If the President were not from the North and Muslim, a flurry of conspiracy theories would’ve since been trending in the region, all attributing the havocs to some invidious agenda to decimate the Muslim population and territory. The North wasn’t this kind to President Goodluck Jonathan’s government. The latter was fiercely maligned and accused of sponsoring the Boko Haram to depopulate and destabilize the North, and some of the clerics who’ve now become philosophers of moderation and Buhari’s image-launderers were unforgiving in portraying Jonathan as the devil in their Al-Qunuts and mobilizing their herds against him. 

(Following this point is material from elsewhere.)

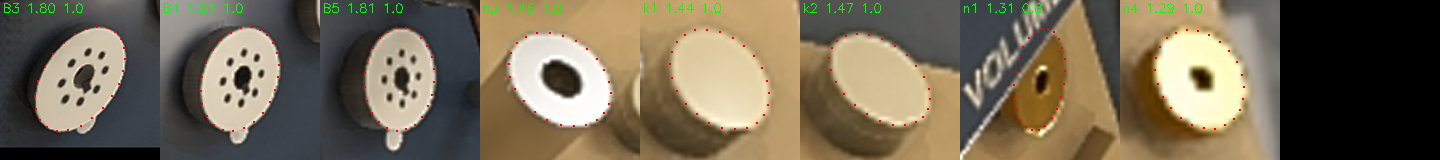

The ruins of the North today couldn’t have happened in the South without the government feeling the wrath of the people and torn apart for its failures on platforms from BBC to News24. For instance, over 1000 citizens were massacred in Zaria and the North was silent, with Buhari’s sycophantic cheerleaders even endorsing the extrajudicial killings. About 11 were killed at the Lekki tollgate in Lagos, and the deaths were even denied by pro-government propagandists, yet the world erupted in its wake. 

Yet, as Buhari’s grief-stricken political stronghold rages, and with a handful of them mobilizing to protest, a cause already compromised, the Commander-in-Chief wasn’t compelled to appear on TV and address the nation or even visit the affected communities to assure them that there’s indeed someone in charge of the country. He chose an invitation to Lagos to honour the public presentation of his political ally Bisi Akande’s memoir. It didn’t matter to him that in nearby Burkina Faso, the Prime Minister had resigned following protests over poor handling of his country’s security. Buhari’s confidence in the DSS and other repressive security institutions to preserve his regime has to be the explanation for his trademark indifference.  

What, also, the DSS operatives and their colleagues at other organizations don’t seem to acknowledge is that the poor governance they seem to sustain on the pretext of neutralizing national security threats won’t spare them when the table ever turns against them. Bad governance, as I’ve always said, is like a stray bullet; it doesn’t discriminate. The tragic murder of Dr Rabe Nasir, who had enjoyed protection as an SSS and EFCC employee before becoming a top political office-holder in Katsina state, mirrors this Nigerian story more frighteningly.